Up to this point, we've been talking about chained hashing, which is one of many different strategies for building a hash table. As a reminder, chained hashing kinda sorta looks like a clothing dresser - each bucket (drawer) can hold multiple items, and when you do a lookup you check all of those items.

However, this isn't the only way to build a hash table. There's another family of hash tables that use a strategy called open addressing. The basic idea behind open addressing is to store an array of slots, where each slot can either be empty or hold exactly one item.

In open addressing, when you perform an insertion, as before, you jump to some slot whose index depends on the hash code computed. If that slot is free, great! You put the item there, and you're done. But what if the slot is already full? In that case, you use some secondary strategy to find a different free slot in which to store the item. The most common strategy for doing this uses an approach called linear probing. In linear probing, if the slot you want is already full, you simply shift to the next slot in the table. If that slot is empty, great! You can put the item there. But if that slot is full, you then move to the next slot in the table, etc. (If you hit the end of the table, just wrap back around to the beginning).

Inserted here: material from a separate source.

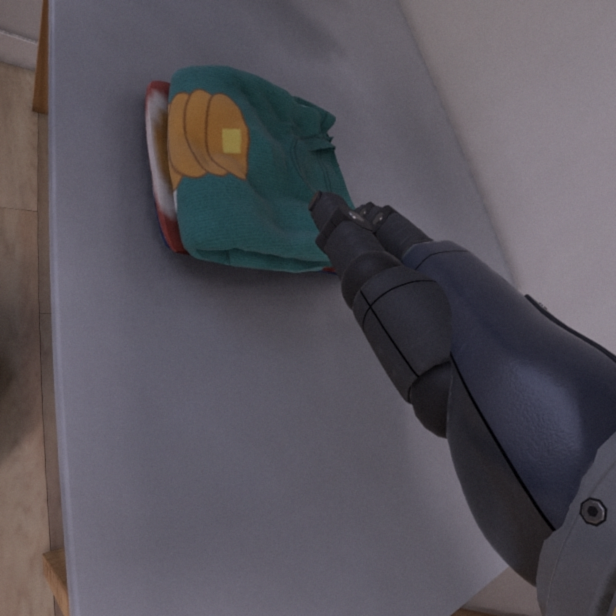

Linear probing is a surprisingly fast way to build a hash table. CPU caches are optimized for locality of reference, so memory lookups in adjacent memory locations tend to be much faster than memory lookups in scattered locations. Since a linear probing insertion or deletion works by hitting some array slot and then walking linearly forward, it results in few cache misses and ends up being a lot faster than what the theory normally predicts. (And it happens to be the case that the theory predicts it's going to be very fast!)

Another strategy that's become popular recently is cuckoo hashing. I like to think of cuckoo hashing as the "Frozen" of hash tables. Instead of having one hash table and one hash function, we have two hash tables and two hash functions. Each item can be in exactly one of two places - it's either in the location in the first table given by the first hash function, or it's in the location in the second table given by the second hash function. This means that lookups are worst-case efficient, since you only have to check two spots to see if something is in the table.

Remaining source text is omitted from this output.